Let’s see… Last week I finished a book for review for our self-published/indie author program: Along the Scarlet River of Destiny by Subhir Roy. I really want to like the books I read for this program; they’re often a person’s only book, something they worked on long and hard to get out there. Given that, it makes me feel bad to post a negative review, but most of them just aren’t that good. This one was a thinly-disguised third-person autobiography and, well, it was pretty amateurish.
I also read Kin by Tayari Jones for a book discussion today. I liked it OK - thought it was a five-star read - but I was surprised it didn’t wow me. After all the superlatives others have used in describing it I expected it to sweep me off my feet. Might be because John of John by Douglas Stuart was just so fantastic that Kin pales in comparison.

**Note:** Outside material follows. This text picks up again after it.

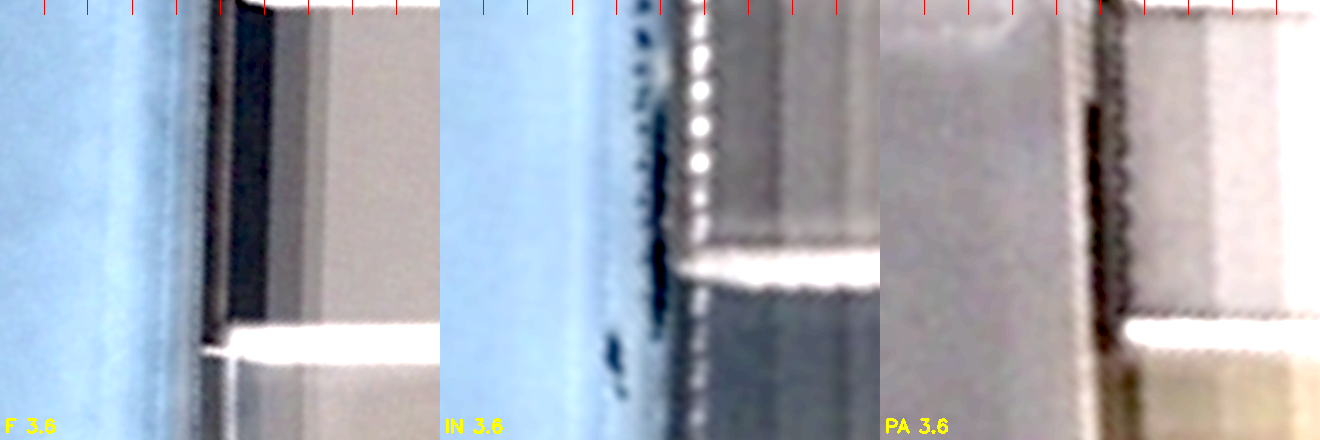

I’m currently reading Shelter Island by Jill Wisoff, also for the indie program. Fortunately, this one is showing more promise. It’s the first YA novel I’ve read in a long time, though, and I was surprised by the language. I did a Google search as to whether it’s common for these books to use the F-bomb, and apparently these days, it is.

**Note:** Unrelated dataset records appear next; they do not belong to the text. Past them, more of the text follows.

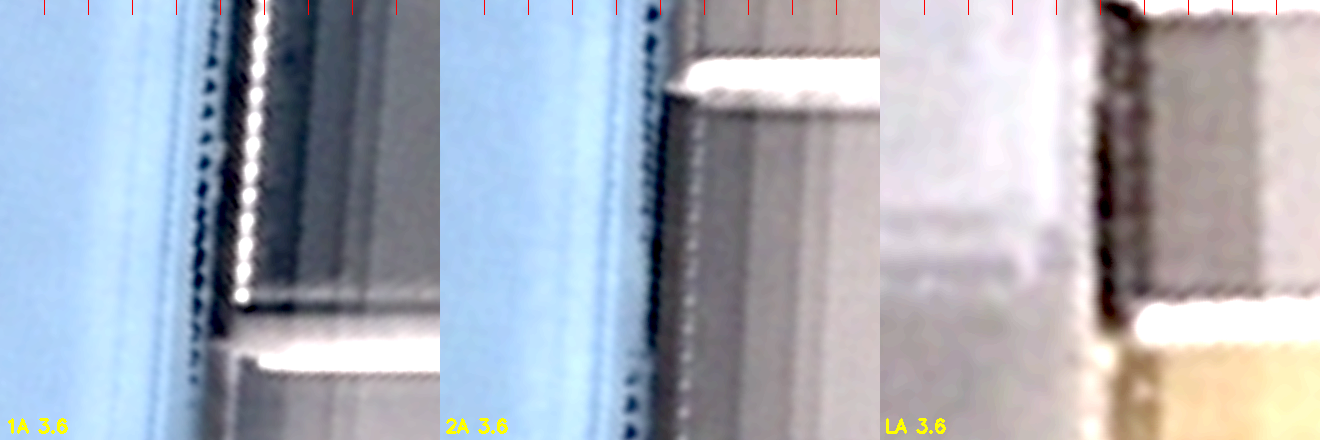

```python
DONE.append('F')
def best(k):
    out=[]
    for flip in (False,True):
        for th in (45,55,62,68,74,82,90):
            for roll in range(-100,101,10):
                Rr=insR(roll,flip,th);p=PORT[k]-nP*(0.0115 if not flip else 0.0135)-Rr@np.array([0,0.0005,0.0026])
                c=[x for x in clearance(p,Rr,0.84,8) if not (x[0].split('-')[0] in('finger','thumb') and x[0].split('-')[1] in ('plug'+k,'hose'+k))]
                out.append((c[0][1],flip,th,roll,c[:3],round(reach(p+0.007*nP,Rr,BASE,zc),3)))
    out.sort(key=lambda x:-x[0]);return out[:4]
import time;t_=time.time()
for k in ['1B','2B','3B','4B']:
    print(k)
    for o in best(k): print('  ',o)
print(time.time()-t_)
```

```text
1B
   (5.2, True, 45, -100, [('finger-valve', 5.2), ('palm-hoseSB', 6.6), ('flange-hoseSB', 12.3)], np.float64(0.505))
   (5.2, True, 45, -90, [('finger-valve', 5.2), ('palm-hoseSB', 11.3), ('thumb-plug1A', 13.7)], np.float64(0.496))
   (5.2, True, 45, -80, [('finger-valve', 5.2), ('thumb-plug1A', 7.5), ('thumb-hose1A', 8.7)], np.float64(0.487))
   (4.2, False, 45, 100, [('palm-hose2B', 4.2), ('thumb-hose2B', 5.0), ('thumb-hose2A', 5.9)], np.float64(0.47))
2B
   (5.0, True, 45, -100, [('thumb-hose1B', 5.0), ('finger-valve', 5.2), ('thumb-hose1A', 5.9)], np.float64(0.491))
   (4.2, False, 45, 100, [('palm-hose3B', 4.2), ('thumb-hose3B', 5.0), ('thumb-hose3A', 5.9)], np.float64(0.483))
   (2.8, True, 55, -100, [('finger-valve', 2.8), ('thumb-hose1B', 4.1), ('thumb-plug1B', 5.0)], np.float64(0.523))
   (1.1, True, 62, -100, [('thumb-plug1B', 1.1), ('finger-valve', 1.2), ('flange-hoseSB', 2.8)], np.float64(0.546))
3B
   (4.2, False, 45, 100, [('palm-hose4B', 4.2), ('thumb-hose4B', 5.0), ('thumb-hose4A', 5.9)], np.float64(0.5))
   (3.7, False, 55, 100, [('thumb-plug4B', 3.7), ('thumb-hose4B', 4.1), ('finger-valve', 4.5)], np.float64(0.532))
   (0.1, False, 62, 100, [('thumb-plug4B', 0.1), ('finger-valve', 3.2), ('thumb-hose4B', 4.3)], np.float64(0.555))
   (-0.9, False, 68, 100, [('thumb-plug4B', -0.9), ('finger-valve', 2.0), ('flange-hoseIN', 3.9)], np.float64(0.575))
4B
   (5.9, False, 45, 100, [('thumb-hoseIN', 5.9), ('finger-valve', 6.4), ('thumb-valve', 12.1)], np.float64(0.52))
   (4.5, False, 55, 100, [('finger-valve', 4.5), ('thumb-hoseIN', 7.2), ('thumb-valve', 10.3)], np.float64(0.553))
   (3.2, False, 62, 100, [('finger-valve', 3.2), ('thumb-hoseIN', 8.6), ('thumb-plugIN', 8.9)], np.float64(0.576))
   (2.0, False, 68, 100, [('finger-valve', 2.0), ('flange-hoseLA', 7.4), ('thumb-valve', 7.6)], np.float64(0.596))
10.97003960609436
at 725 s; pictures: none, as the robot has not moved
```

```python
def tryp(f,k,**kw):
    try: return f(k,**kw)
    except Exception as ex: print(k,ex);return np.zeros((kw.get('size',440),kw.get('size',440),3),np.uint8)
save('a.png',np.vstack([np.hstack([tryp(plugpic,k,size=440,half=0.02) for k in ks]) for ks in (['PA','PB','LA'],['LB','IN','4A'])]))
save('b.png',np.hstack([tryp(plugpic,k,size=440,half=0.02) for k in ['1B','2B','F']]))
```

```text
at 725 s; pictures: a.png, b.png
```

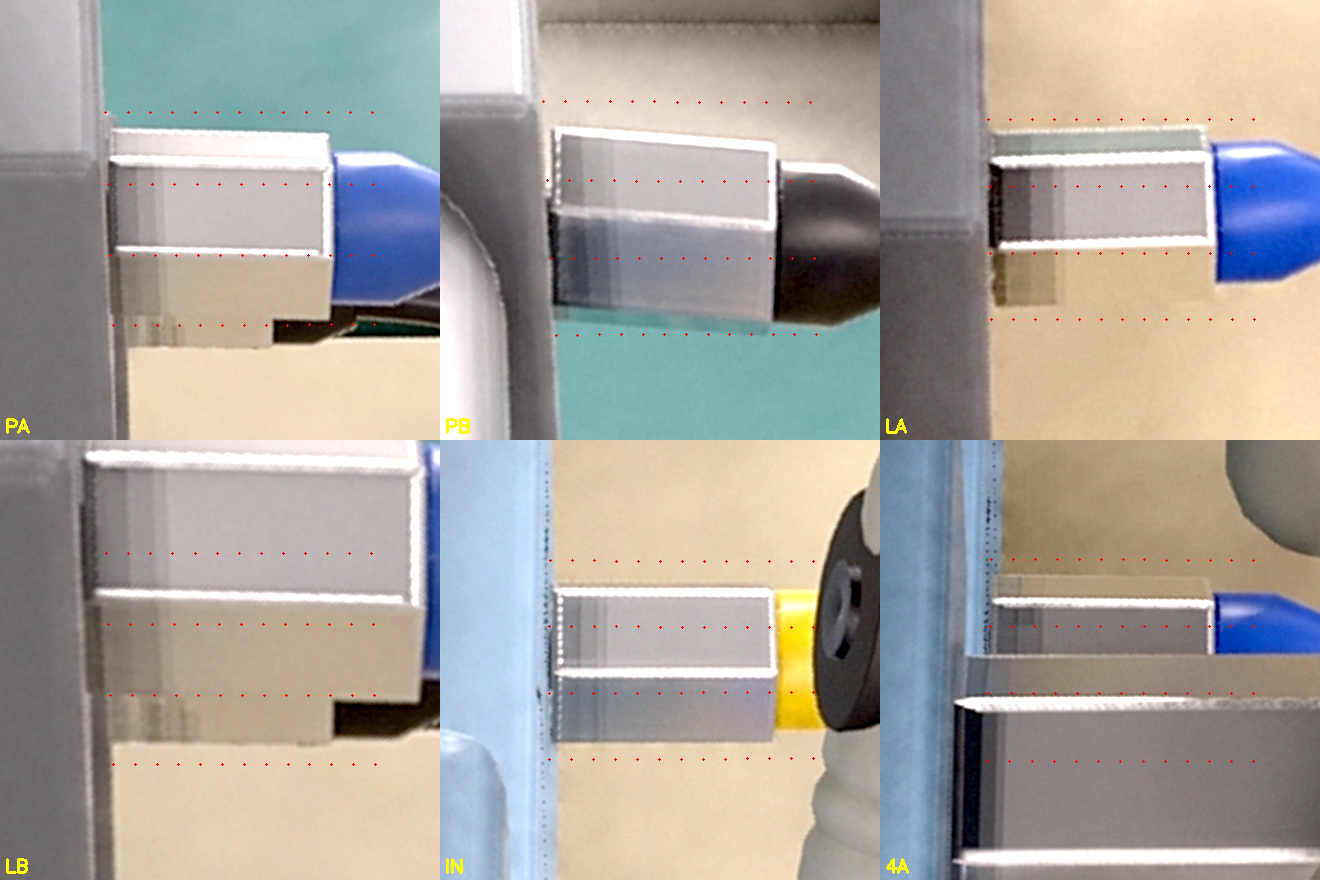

Next up will be either another indie read - I Live You Forever by Meredeth Rutter Marple - or an alternative history (WWII) book for review, Palaces of the Crow by Roy Nayler.
In audiobook format, I’m still listening to The Forgiving Kind by Donna Everhart.
Next up will be The Little Red Chairs by Edna O’Brien for our 1000 Books Before You Die, which I’ve decided to read in audiobook format, since it looks like that’s the only way I’m going to get this anytime soon. (BTW, anyone is welcome to join the group; next up will be A Lesson Before Dying by Ernest J. Gaines.)